He vuelto a constatar que no es producto de la imaginación ni invento a la espera de que una mente brillante la descubra. La máquina del tiempo existe y disfrutar de sus prodigios está al alcance de cualquiera. Sólo se requiere curiosidad, no tener prisa y suerte.
Antaño el viaje para ir de vacaciones no consistía en llegar en el menor tiempo posible. Las condiciones de vehículos y carreteras imponían sus tempos y recorridos. A poco que el destino estuviese lejos no sólo las paradas eran obligatorias, atravesar pedanías, pueblos y ciudades, cuando no ascender puertos, superar pasos a nivel o bordear ríos era imperativo porque así lo exigía la ruta. Claro está que los conceptos de tiempo, confort o seguridad eran otros, pero sin menospreciar los inconvenientes tampoco cabe hacer lo mismo con las ventajas que, vistas con perspectiva, no eran pocas.
El viaje, lo que hoy asépticamente llaman desplazamiento, tenía un valor en sí mismo. Permitía conocer gentes, costumbres, monumentos, lugares y paisajes que hoy apenas son panorámicas fugaces o nombres en los letreros de los desvíos de las autopistas. No digamos la oportunidad que aquellos viajes ofrecían de poder disfrutar de viandas propias de la tierra preparadas y consumidas en el ambiente que les era propio y tantas veces único. La expectativa de volver a saborear tan añorados como sencillos y suculentos manjares locales junto a la de reencontrarse con vistas y hasta sonidos y olores conocidos, marcaban los hitos de un camino que, si bien a veces largo y fatigoso, formaba parte de las vacaciones.
Habrá quien diga que hoy es posible conjugar las ventajas de la modernidad y del pasado, que nada impide tomar rutas alternativas y detenerse allí donde se quiera. Es verdad, pero no del todo real. Para empezar el contexto vital es muy diferente y se quiera o no condiciona mucho las conductas. La realidad es que, para bien o para mal, casi todo es distinto. Por ello pretender revivir un viaje como los de antaño es vana ilusión; los medios, el guion, los actores y el decorado han variado tanto que sólo permiten recrear aquellos tiempos en un escenario. Hecho que por cierto se da con frecuencia más allá de espacios teatrales y con notable éxito.

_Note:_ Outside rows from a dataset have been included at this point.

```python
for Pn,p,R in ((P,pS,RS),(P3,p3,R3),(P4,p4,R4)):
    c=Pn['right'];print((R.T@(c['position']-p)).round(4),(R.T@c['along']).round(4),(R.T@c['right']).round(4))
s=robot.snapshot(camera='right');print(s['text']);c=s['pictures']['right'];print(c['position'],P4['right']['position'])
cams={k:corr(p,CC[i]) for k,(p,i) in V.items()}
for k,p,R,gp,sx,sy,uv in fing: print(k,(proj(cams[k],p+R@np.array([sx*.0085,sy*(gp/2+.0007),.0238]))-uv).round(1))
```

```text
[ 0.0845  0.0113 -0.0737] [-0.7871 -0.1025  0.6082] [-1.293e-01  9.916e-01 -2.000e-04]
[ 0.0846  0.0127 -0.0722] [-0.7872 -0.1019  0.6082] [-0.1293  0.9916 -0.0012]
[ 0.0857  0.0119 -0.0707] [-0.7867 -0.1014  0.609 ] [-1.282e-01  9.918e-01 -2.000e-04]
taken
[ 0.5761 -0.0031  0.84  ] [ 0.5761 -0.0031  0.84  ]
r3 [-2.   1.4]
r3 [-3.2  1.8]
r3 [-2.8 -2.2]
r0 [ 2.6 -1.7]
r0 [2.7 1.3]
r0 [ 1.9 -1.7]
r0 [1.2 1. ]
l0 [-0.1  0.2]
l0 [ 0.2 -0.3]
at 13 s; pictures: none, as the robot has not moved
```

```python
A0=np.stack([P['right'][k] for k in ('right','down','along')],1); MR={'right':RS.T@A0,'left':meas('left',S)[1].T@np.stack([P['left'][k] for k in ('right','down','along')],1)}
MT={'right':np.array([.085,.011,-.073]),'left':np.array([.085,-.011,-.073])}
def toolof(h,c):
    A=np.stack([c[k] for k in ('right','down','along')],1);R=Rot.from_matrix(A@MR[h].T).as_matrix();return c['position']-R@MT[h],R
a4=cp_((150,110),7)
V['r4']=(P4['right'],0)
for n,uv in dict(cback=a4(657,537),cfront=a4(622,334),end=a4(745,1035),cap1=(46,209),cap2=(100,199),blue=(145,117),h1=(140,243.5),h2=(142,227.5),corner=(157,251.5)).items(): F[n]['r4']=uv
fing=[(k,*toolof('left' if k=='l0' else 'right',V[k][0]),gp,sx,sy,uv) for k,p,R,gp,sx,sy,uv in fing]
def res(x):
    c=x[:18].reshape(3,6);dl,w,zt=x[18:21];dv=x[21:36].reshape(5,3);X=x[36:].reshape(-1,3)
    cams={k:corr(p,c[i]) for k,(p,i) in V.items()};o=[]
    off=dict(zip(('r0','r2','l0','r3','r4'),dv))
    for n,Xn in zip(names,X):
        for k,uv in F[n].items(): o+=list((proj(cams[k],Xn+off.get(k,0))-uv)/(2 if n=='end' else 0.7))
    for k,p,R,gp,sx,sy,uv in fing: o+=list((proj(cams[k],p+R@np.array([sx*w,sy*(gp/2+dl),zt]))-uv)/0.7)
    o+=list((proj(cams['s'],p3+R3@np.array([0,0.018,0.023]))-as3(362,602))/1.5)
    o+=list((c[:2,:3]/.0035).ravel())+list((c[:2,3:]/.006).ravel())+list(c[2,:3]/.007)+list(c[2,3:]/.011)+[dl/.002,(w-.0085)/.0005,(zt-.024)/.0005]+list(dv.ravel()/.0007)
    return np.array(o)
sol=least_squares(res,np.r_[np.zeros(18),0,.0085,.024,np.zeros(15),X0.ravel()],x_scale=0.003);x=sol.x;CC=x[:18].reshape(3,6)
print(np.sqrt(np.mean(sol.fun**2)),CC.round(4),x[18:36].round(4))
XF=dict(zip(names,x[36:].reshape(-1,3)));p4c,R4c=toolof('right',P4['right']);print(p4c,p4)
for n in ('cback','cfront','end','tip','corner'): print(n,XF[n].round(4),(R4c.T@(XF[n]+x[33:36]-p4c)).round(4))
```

No obstante, la buena noticia es que hay excepciones en las que el ambiente, lejos de artificioso, se ha conservado. Sí, existen sitios así, la clave para encontrarlos está en arriesgarse a quedar decepcionado que es lo usual. Por ello, en estos tiempos tan acelerados, en los que el cambio parece un fin en sí mismo, regresar a un lugar al cabo de muchos años y hallar que el tiempo se ha detenido sin que la vida haya mermado es toda una suerte.
Salvo que suceda por casualidad, tener la curiosidad de aparcar las prisas y salirse de la ruta para retornar a aquel sitio cuyos ecos permanecen en nuestra memoria a veces es premiado por la fortuna. Sin quererlo se ve uno inmerso en el pasado. El entorno, las cosas, las maneras, los olores, colores, sabores y sonidos afloran recuerdos que parecían olvidados. A la par que le transportan a uno al pasado traen al presente personas y vivencias tan lejanas con tal viveza que no hay máquina del tiempo que pueda operar semejante prodigio.